Content-Creation-274x300This may sound a little daunting but here is an infographic we developed to help our clients keep to a structure so they always follow the same steps in the same order for creating new content. Starting from the centre wheel you decide on the ‘why’. Once you’re clear on this, move to the arrows to decide on the ‘what’ and when you know what you’re going to create the outer circle will show you the ‘how’.

Content Marketing is all pervasive and is what’s it’s really all about. It’s a relatively new buzz-phrase but, to be honest, it’s never been any different. Newspapers, magazines, TV & radio have been the primary channels for Content Marketing to capture and keep your attention (and your money) for many years – just look at the lengths the likes of Coca Cola go to with their engaging advertising campaigns. Until now (at least relatively recently) the average person/business owner just didn’t have access to such a large and diverse audience for such a minimal investment.

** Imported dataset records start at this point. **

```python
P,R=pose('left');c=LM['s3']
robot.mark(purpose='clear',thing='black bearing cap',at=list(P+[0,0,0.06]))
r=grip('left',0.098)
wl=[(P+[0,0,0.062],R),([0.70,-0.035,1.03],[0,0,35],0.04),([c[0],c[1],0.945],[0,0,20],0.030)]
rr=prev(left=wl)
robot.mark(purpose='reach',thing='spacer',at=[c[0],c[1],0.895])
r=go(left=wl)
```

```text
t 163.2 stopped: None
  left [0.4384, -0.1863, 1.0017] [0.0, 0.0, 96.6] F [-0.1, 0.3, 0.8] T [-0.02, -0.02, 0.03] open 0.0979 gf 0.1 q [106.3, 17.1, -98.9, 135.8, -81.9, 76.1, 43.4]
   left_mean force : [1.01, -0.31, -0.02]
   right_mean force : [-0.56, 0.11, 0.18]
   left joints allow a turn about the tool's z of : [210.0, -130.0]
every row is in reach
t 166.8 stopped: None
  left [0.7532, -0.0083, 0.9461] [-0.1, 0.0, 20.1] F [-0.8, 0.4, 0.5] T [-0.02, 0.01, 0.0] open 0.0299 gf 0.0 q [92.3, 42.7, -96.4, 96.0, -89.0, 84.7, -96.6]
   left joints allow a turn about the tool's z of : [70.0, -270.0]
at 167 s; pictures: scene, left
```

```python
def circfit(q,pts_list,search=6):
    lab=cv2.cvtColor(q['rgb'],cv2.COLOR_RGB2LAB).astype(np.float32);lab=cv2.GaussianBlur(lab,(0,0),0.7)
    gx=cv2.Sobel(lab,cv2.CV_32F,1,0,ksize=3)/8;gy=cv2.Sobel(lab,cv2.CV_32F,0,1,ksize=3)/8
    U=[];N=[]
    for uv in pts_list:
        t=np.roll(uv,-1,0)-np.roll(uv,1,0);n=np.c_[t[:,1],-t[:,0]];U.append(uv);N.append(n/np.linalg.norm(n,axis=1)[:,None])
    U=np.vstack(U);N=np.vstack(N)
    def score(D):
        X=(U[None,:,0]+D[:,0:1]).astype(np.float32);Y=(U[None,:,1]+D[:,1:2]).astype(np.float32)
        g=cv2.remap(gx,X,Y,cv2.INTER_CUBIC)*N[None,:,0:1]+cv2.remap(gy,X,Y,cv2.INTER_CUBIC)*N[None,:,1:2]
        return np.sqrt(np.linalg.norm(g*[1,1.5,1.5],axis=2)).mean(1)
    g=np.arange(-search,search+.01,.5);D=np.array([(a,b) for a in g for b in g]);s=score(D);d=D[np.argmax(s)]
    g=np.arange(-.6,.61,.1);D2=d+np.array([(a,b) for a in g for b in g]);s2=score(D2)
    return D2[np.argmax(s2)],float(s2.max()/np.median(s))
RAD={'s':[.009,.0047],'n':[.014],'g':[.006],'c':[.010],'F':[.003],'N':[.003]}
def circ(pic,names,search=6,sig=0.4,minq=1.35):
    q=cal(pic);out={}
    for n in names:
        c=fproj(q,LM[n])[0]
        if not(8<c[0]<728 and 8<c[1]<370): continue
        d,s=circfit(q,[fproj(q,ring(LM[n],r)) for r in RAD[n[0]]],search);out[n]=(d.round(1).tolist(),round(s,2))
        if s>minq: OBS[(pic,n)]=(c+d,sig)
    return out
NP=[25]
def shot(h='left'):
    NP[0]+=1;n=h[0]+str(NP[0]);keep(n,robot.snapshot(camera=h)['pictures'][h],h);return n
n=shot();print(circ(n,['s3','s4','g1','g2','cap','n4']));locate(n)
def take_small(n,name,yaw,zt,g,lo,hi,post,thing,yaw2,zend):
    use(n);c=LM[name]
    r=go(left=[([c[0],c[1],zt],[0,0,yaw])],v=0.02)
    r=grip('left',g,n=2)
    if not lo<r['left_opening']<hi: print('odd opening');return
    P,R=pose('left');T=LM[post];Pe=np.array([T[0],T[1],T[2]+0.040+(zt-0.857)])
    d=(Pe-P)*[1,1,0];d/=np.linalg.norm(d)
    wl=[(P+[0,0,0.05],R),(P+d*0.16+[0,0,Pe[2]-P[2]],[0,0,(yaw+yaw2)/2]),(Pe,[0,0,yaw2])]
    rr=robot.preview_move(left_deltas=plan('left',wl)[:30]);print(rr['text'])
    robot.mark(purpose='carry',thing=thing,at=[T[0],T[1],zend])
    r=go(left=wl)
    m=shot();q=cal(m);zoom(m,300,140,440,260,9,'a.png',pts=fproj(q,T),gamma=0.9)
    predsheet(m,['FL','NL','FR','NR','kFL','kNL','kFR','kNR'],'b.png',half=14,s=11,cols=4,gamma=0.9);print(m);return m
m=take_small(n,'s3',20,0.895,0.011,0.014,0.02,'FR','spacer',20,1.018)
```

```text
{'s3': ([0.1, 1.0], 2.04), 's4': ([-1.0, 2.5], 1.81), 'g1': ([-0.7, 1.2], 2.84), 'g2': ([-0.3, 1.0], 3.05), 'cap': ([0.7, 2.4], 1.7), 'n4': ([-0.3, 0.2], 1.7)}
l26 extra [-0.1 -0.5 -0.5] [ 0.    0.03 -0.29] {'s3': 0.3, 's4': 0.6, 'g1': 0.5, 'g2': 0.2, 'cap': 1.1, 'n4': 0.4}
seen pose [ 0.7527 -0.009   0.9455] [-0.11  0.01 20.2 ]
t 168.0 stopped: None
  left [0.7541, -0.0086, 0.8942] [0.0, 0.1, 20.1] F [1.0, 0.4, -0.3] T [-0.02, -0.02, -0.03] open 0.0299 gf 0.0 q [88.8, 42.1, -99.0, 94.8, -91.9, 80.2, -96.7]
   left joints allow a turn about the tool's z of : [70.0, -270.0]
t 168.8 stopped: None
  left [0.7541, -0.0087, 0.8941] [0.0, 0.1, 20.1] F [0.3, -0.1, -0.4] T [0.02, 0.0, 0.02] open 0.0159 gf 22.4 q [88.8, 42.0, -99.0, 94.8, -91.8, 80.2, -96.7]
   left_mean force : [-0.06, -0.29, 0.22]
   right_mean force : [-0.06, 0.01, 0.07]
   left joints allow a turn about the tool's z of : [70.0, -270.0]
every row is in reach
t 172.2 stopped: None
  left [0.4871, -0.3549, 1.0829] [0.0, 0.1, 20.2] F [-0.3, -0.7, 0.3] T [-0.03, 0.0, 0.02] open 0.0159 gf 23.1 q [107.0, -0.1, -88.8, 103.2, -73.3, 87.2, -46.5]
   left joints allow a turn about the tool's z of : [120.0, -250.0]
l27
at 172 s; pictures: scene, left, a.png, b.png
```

So, go and experiment. Create content about what you do, what you’re passionate about and what you want people to know, and then tell the world about it.

 


The term ‘blog’: We’ve had web-logs ever since we’ve had any sort of online communication capability and these web-logs were most often the work of an individual who created a website with mini-articles, usually displayed in reverse chronological order (newest first), around a single subject or area of interest. The term ‘blog’ wasn’t even in existence until the late nineties and is a truncation of the words ‘web’ and ‘log’ – a ‘web log’. Later, the natural fluidity of language combined our penchant for turning an otherwise perfectly clear, multi-word description into a noun, and the single-syllable word ‘blog’ was born.

As if that wasn’t enough, it also became a thing we do; we blog, you blog, she blogs. We are blogging and we therefore all become bloggers. The word ‘blog’ appears to have entered dictionaries around 2003 – and you thought it was a new-fangled thing, didn’t you?